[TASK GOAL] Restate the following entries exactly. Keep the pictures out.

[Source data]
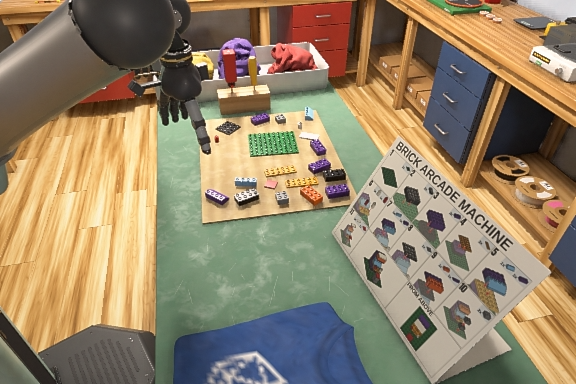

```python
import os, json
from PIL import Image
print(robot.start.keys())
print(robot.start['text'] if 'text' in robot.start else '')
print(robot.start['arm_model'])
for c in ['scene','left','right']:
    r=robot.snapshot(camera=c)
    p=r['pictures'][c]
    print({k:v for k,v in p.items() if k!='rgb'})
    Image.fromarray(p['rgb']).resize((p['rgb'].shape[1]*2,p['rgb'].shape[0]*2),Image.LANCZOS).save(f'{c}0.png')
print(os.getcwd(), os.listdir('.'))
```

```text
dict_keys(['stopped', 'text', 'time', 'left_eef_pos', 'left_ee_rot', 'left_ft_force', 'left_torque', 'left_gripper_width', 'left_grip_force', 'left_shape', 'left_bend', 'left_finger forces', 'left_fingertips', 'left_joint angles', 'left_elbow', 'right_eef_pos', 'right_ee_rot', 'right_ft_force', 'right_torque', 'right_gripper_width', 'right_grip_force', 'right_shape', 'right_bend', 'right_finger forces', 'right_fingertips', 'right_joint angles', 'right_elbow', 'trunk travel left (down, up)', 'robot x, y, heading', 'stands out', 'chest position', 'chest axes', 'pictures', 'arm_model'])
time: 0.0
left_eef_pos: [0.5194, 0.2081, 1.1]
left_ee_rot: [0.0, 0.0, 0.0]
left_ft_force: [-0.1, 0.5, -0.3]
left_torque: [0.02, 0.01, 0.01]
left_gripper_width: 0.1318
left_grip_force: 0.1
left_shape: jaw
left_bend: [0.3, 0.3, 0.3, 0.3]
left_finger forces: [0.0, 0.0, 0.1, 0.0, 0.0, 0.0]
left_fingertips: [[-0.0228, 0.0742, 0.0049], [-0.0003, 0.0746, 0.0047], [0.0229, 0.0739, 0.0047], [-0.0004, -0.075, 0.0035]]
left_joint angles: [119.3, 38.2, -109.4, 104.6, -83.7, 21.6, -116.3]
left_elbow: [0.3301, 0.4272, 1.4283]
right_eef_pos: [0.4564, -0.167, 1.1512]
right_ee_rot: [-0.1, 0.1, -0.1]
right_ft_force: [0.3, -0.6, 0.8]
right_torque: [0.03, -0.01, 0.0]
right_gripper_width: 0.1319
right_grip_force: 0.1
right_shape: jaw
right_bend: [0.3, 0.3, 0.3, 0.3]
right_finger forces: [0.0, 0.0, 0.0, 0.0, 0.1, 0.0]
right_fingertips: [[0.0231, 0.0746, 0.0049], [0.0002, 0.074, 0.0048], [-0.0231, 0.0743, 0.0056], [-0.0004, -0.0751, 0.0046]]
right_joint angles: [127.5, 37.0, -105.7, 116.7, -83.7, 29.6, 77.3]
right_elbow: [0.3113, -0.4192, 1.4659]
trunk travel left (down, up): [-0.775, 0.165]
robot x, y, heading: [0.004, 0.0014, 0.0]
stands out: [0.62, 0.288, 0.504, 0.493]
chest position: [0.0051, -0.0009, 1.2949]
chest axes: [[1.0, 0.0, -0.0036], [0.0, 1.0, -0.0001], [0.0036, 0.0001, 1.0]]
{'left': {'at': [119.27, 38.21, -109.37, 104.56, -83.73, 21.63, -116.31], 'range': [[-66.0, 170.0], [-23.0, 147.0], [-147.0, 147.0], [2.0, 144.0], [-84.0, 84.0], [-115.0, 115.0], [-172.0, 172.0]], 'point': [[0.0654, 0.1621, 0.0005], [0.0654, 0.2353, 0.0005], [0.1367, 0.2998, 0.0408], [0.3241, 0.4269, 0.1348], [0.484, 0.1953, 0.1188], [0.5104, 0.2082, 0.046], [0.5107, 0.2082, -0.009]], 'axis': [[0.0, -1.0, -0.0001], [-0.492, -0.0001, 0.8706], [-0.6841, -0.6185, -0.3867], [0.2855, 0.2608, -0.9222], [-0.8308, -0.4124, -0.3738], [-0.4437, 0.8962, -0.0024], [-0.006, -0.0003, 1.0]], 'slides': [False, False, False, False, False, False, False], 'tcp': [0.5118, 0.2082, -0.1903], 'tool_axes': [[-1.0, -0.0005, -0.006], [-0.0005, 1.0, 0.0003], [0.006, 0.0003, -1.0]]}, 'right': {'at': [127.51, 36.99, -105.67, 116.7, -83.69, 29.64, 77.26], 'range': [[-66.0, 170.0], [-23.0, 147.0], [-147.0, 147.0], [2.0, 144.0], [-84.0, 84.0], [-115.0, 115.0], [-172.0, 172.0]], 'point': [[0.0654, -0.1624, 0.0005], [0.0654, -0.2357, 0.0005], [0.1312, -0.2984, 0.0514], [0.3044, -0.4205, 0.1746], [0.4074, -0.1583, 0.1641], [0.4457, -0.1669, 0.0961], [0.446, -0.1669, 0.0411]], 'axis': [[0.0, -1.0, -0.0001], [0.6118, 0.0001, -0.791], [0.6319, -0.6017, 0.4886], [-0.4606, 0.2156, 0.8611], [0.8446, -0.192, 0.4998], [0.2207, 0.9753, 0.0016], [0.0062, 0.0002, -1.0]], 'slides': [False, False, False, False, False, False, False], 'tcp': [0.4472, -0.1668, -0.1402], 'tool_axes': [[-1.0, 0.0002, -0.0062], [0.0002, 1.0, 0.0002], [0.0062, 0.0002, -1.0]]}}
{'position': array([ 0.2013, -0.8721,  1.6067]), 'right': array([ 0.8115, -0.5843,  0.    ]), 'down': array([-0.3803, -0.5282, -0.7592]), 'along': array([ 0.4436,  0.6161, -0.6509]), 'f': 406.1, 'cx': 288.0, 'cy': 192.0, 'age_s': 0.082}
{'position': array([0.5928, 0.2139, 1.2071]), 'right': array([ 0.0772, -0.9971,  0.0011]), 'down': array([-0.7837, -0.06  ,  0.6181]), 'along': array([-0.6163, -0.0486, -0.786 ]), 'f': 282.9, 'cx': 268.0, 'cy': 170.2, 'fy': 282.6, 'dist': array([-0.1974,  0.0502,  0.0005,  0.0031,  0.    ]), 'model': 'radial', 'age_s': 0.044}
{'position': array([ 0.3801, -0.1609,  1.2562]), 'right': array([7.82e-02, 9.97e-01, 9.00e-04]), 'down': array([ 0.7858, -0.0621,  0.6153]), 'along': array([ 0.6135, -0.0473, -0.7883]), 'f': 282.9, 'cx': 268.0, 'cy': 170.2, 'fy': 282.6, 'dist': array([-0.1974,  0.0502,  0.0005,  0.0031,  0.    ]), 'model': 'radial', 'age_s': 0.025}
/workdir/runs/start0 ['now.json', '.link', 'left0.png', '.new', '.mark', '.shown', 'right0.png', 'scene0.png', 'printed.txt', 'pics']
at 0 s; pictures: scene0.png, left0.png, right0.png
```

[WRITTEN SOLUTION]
```python
import os, json
from PIL import Image
print(robot.start.keys())
print(robot.start['text'] if 'text' in robot.start else '')
print(robot.start['arm_model'])
for c in ['scene','left','right']:
    r=robot.snapshot(camera=c)
    p=r['pictures'][c]
    print({k:v for k,v in p.items() if k!='rgb'})
    Image.fromarray(p['rgb']).resize((p['rgb'].shape[1]*2,p['rgb'].shape[0]*2),Image.LANCZOS).save(f'{c}0.png')
print(os.getcwd(), os.listdir('.'))
```

```text
dict_keys(['stopped', 'text', 'time', 'left_eef_pos', 'left_ee_rot', 'left_ft_force', 'left_torque', 'left_gripper_width', 'left_grip_force', 'left_shape', 'left_bend', 'left_finger forces', 'left_fingertips', 'left_joint angles', 'left_elbow', 'right_eef_pos', 'right_ee_rot', 'right_ft_force', 'right_torque', 'right_gripper_width', 'right_grip_force', 'right_shape', 'right_bend', 'right_finger forces', 'right_fingertips', 'right_joint angles', 'right_elbow', 'trunk travel left (down, up)', 'robot x, y, heading', 'stands out', 'chest position', 'chest axes', 'pictures', 'arm_model'])
time: 0.0
left_eef_pos: [0.5194, 0.2081, 1.1]
left_ee_rot: [0.0, 0.0, 0.0]
left_ft_force: [-0.1, 0.5, -0.3]
left_torque: [0.02, 0.01, 0.01]
left_gripper_width: 0.1318
left_grip_force: 0.1
left_shape: jaw
left_bend: [0.3, 0.3, 0.3, 0.3]
left_finger forces: [0.0, 0.0, 0.1, 0.0, 0.0, 0.0]
left_fingertips: [[-0.0228, 0.0742, 0.0049], [-0.0003, 0.0746, 0.0047], [0.0229, 0.0739, 0.0047], [-0.0004, -0.075, 0.0035]]
left_joint angles: [119.3, 38.2, -109.4, 104.6, -83.7, 21.6, -116.3]
left_elbow: [0.3301, 0.4272, 1.4283]
right_eef_pos: [0.4564, -0.167, 1.1512]
right_ee_rot: [-0.1, 0.1, -0.1]
right_ft_force: [0.3, -0.6, 0.8]
right_torque: [0.03, -0.01, 0.0]
right_gripper_width: 0.1319
right_grip_force: 0.1
right_shape: jaw
right_bend: [0.3, 0.3, 0.3, 0.3]
right_finger forces: [0.0, 0.0, 0.0, 0.0, 0.1, 0.0]
right_fingertips: [[0.0231, 0.0746, 0.0049], [0.0002, 0.074, 0.0048], [-0.0231, 0.0743, 0.0056], [-0.0004, -0.0751, 0.0046]]
right_joint angles: [127.5, 37.0, -105.7, 116.7, -83.7, 29.6, 77.3]
right_elbow: [0.3113, -0.4192, 1.4659]
trunk travel left (down, up): [-0.775, 0.165]
robot x, y, heading: [0.004, 0.0014, 0.0]
stands out: [0.62, 0.288, 0.504, 0.493]
chest position: [0.0051, -0.0009, 1.2949]
chest axes: [[1.0, 0.0, -0.0036], [0.0, 1.0, -0.0001], [0.0036, 0.0001, 1.0]]
{'left': {'at': [119.27, 38.21, -109.37, 104.56, -83.73, 21.63, -116.31], 'range': [[-66.0, 170.0], [-23.0, 147.0], [-147.0, 147.0], [2.0, 144.0], [-84.0, 84.0], [-115.0, 115.0], [-172.0, 172.0]], 'point': [[0.0654, 0.1621, 0.0005], [0.0654, 0.2353, 0.0005], [0.1367, 0.2998, 0.0408], [0.3241, 0.4269, 0.1348], [0.484, 0.1953, 0.1188], [0.5104, 0.2082, 0.046], [0.5107, 0.2082, -0.009]], 'axis': [[0.0, -1.0, -0.0001], [-0.492, -0.0001, 0.8706], [-0.6841, -0.6185, -0.3867], [0.2855, 0.2608, -0.9222], [-0.8308, -0.4124, -0.3738], [-0.4437, 0.8962, -0.0024], [-0.006, -0.0003, 1.0]], 'slides': [False, False, False, False, False, False, False], 'tcp': [0.5118, 0.2082, -0.1903], 'tool_axes': [[-1.0, -0.0005, -0.006], [-0.0005, 1.0, 0.0003], [0.006, 0.0003, -1.0]]}, 'right': {'at': [127.51, 36.99, -105.67, 116.7, -83.69, 29.64, 77.26], 'range': [[-66.0, 170.0], [-23.0, 147.0], [-147.0, 147.0], [2.0, 144.0], [-84.0, 84.0], [-115.0, 115.0], [-172.0, 172.0]], 'point': [[0.0654, -0.1624, 0.0005], [0.0654, -0.2357, 0.0005], [0.1312, -0.2984, 0.0514], [0.3044, -0.4205, 0.1746], [0.4074, -0.1583, 0.1641], [0.4457, -0.1669, 0.0961], [0.446, -0.1669, 0.0411]], 'axis': [[0.0, -1.0, -0.0001], [0.6118, 0.0001, -0.791], [0.6319, -0.6017, 0.4886], [-0.4606, 0.2156, 0.8611], [0.8446, -0.192, 0.4998], [0.2207, 0.9753, 0.0016], [0.0062, 0.0002, -1.0]], 'slides': [False, False, False, False, False, False, False], 'tcp': [0.4472, -0.1668, -0.1402], 'tool_axes': [[-1.0, 0.0002, -0.0062], [0.0002, 1.0, 0.0002], [0.0062, 0.0002, -1.0]]}}
{'position': array([ 0.2013, -0.8721,  1.6067]), 'right': array([ 0.8115, -0.5843,  0.    ]), 'down': array([-0.3803, -0.5282, -0.7592]), 'along': array([ 0.4436,  0.6161, -0.6509]), 'f': 406.1, 'cx': 288.0, 'cy': 192.0, 'age_s': 0.082}
{'position': array([0.5928, 0.2139, 1.2071]), 'right': array([ 0.0772, -0.9971,  0.0011]), 'down': array([-0.7837, -0.06  ,  0.6181]), 'along': array([-0.6163, -0.0486, -0.786 ]), 'f': 282.9, 'cx': 268.0, 'cy': 170.2, 'fy': 282.6, 'dist': array([-0.1974,  0.0502,  0.0005,  0.0031,  0.    ]), 'model': 'radial', 'age_s': 0.044}
{'position': array([ 0.3801, -0.1609,  1.2562]), 'right': array([7.82e-02, 9.97e-01, 9.00e-04]), 'down': array([ 0.7858, -0.0621,  0.6153]), 'along': array([ 0.6135, -0.0473, -0.7883]), 'f': 282.9, 'cx': 268.0, 'cy': 170.2, 'fy': 282.6, 'dist': array([-0.1974,  0.0502,  0.0005,  0.0031,  0.    ]), 'model': 'radial', 'age_s': 0.025}
/workdir/runs/start0 ['now.json', '.link', 'left0.png', '.new', '.mark', '.shown', 'right0.png', 'scene0.png', 'printed.txt', 'pics']
at 0 s; pictures: scene0.png, left0.png, right0.png
```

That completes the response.